Thursday, December 3, 2015

Wicked, Divine, What?

Beautiful ain't it?

While I read The Wicked + The Divine, all I can think about are the colours. The colours and the pretty pictures and oh my god they're dead! I've yet to read a more effective roller coaster, especially when we know that all of the characters we're growing attached to are going to die within a couple years.

I leave the spoilers out of it though. They're the best part.


You thought I was talking about the art, eh?

Well, I am.

Check out these page layouts. Seriously. I'll admit I'm somewhat cheating here - I'm using material from all over the place, I'm talking about a million things, and I'm fragmenting my point. But hey, so does The Wicked + The Divine. I'd give credit to the writer, Kieron Gillen, or artist Jamie McKelvie, or even Matthew Wilson, the colourist, but to be honest, I have no idea how they actually derived the form of the narrative here. Did Gillen come up with the basic storyboard that was then adapted by everyone else? Was it McKelvie that adapted prose to segmented panels? Was it Hannah Donovan, who is credited as the designer?
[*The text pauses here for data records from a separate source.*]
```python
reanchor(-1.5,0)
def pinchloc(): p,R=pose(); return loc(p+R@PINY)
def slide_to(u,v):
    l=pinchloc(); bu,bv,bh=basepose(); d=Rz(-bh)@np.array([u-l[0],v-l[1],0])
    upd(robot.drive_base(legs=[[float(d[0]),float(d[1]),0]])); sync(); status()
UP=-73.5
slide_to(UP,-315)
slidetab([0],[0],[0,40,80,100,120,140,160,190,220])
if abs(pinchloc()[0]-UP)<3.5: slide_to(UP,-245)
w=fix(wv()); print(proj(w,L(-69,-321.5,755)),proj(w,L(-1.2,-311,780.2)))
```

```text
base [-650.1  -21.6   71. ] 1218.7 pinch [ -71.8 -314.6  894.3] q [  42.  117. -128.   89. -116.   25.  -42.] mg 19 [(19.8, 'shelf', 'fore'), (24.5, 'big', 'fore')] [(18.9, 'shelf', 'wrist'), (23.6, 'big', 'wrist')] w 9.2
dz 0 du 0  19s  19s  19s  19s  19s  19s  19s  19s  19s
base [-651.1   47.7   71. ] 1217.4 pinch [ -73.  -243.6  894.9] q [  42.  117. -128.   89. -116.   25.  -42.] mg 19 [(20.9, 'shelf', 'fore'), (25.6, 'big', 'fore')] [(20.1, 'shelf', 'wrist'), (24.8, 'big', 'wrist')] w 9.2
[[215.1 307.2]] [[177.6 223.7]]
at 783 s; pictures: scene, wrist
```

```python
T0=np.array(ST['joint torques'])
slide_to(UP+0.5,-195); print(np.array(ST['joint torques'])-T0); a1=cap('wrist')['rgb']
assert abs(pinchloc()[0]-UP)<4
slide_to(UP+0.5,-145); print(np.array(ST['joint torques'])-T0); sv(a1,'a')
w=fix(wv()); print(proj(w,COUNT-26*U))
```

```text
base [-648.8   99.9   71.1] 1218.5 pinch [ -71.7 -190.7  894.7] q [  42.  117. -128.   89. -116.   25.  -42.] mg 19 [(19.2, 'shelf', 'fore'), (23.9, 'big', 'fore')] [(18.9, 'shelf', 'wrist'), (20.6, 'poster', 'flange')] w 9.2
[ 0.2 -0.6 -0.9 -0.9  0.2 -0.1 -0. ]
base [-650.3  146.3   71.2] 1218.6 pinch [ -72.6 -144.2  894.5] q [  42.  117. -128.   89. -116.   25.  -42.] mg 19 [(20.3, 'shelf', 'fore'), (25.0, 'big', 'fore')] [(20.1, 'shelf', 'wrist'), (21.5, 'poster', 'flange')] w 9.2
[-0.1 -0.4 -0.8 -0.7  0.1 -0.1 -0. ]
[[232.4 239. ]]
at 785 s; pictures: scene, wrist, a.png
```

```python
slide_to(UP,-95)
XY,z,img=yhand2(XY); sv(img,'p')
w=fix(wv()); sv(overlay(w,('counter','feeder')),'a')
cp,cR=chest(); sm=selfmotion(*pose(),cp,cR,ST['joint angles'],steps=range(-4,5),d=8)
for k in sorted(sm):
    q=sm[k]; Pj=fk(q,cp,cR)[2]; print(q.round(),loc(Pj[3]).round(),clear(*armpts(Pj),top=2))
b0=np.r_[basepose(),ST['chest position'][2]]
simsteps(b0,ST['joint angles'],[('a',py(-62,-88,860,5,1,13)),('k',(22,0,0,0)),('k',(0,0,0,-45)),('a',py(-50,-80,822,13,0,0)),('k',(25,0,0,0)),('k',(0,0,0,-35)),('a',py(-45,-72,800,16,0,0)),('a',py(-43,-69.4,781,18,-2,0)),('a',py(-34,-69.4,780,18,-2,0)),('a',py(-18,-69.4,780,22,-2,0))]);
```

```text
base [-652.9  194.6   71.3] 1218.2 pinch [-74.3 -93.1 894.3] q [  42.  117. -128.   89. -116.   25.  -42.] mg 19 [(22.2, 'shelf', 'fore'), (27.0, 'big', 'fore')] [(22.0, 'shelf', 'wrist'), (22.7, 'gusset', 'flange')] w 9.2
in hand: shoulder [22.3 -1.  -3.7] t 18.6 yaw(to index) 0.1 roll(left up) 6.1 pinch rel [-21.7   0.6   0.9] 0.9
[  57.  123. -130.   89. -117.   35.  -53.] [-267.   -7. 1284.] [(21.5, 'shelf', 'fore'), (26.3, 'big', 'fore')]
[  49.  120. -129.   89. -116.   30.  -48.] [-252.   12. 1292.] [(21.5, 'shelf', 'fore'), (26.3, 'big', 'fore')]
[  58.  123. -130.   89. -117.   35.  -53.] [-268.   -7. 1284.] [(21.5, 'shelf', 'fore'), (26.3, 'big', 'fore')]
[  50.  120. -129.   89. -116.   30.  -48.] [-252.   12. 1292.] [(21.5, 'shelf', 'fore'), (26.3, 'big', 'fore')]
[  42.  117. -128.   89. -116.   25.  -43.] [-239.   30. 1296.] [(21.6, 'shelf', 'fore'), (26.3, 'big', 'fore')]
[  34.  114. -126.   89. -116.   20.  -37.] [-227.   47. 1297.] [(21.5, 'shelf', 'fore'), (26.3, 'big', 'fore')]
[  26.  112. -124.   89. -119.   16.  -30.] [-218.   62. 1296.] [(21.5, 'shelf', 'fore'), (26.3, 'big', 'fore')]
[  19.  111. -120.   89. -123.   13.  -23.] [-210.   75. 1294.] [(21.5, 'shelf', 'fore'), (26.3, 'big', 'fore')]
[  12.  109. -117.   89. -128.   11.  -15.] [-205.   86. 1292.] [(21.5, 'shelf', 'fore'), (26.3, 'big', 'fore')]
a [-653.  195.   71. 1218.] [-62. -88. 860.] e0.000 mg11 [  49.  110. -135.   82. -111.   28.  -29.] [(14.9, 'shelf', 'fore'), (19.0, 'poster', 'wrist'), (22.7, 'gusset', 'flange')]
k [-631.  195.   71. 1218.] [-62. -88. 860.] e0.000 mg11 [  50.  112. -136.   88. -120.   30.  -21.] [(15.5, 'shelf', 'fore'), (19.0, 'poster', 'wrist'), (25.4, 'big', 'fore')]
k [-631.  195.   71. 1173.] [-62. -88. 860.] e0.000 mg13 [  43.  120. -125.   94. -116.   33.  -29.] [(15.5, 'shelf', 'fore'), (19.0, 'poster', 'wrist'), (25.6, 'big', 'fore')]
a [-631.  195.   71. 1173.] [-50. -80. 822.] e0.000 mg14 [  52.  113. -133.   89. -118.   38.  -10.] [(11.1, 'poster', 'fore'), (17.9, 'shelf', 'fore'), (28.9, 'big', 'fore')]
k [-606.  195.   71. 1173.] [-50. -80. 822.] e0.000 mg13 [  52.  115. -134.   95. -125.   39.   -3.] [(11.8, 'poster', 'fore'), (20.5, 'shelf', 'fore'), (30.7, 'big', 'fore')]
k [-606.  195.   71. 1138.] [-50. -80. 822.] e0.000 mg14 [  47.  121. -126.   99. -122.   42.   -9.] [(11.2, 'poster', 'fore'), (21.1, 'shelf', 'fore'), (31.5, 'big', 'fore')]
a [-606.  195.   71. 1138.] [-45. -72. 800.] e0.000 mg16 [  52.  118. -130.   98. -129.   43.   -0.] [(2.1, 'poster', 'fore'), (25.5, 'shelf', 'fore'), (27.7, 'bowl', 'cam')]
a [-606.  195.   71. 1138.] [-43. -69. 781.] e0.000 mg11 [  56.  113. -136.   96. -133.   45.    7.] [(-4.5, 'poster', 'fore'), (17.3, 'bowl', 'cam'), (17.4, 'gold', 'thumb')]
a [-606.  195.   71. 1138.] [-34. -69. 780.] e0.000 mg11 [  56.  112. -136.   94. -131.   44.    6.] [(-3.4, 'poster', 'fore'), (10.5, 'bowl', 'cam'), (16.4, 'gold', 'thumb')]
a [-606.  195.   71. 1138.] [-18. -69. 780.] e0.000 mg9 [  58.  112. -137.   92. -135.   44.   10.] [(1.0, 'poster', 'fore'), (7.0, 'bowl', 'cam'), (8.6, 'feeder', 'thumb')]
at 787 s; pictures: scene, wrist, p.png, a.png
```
These fragmented jobs at the creation level truly mess with my head, since I have no idea who really is conveying the story to me, who the person is that is telling me the story.

In any case, whoever came up with some of these page layouts seems, to me, to be pretty clever. This series knows how to create an impact. Again, I'm going to skimp on the spoils, but if anyone can explain this to me, I'll be eternally grateful.

I mean, I get that it's about the incoming rhythm. The beat goes on, et cetera, et cetera. But sometimes The Wicked + The Divine just loses me. Not in terms of my investment, oh no! I love the series. But when I come to moments like this one, I feel that I'm missing some kind of message. I always feel that I'm victim to narrative misdirection, that if I look deeper at the symbols on the page, I can unlock their meaning. And yet, my expectations are routinely denied, my anticipation totally off. And yet, it's also on.

This is what Dr. Jacobs refers to when he talks about the development of multimodal literacy. Clearly, my limited experience is keeping me from truly understanding and anticipating and reading between the lines, keeping me from seeing connections in the invisible web of narrative. Perhaps someone better steeped in closely reading comics can tell me what's going on.

Either that or a lot of the style is nearly nonsensical where the meaning is simple and is meant to be digested subconsciously to give us the illusion of experience.

That's some next level s*** right there.